Литмир - Электронная Библиотека
A
A

— Ну что ж… Хотите, чтобы стройка шла быстрее, будьте тогда добры вовремя обеспечивать нас материалами. Половины перекрытий до сих пор нет, отделочных материалов нет. Даже такой мелочи, как шпингалеты — а и тех нет. Сколько можно говорить вам одно и то же?

— Я тебе что, обязан шпингалеты доставать? Доски? Кто здесь прораб — ты или я? Не маленький, поищешь — найдешь.

— Где это я, интересно, найду? Что, у моего отца — фабрика стройматериалов? Дайте сначала материал, а потом уж с меня и требуйте…

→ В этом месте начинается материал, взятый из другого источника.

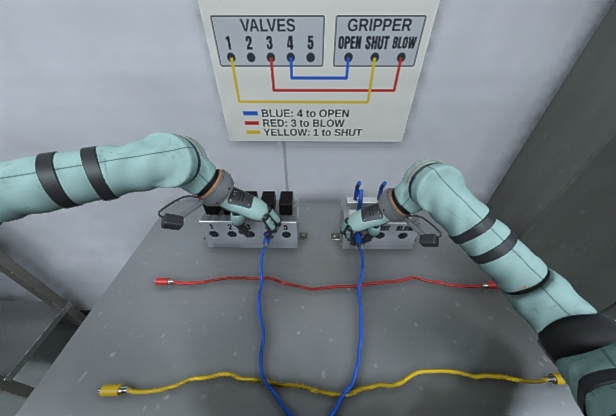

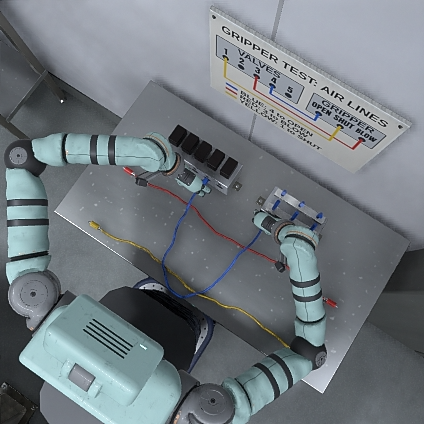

— Э, нет, дорогой, так у нас дело не пойдет! Твоя забота — ты и ищи, где хочешь, а меня все это не касается. Как найдешь, где — это твое дело. Мне главное, чтобы план был. Ясно тебе?

И ушел, всем своим видом показывая, что не желает больше ничего слушать. Однако через несколько шагов обернулся и помахал пальцем:

— Имей в виду: мне управляющий тоже ничего не дает, а план требует. А я требую с тебя! — и полез в кабину самосвала, на котором сюда приехал.

Словом, день выдался такой горячий, что Кафару пришлось основательно задержаться на стройке. Он пришел домой позднее, чем обычно, но почему-то не увидел ни Фариды, ни Махмуда.

— Где мама? — спросил он у Чимназ.

— На поминки пошла.

— На поминки? А кто умер? Чимназ пожала плечами.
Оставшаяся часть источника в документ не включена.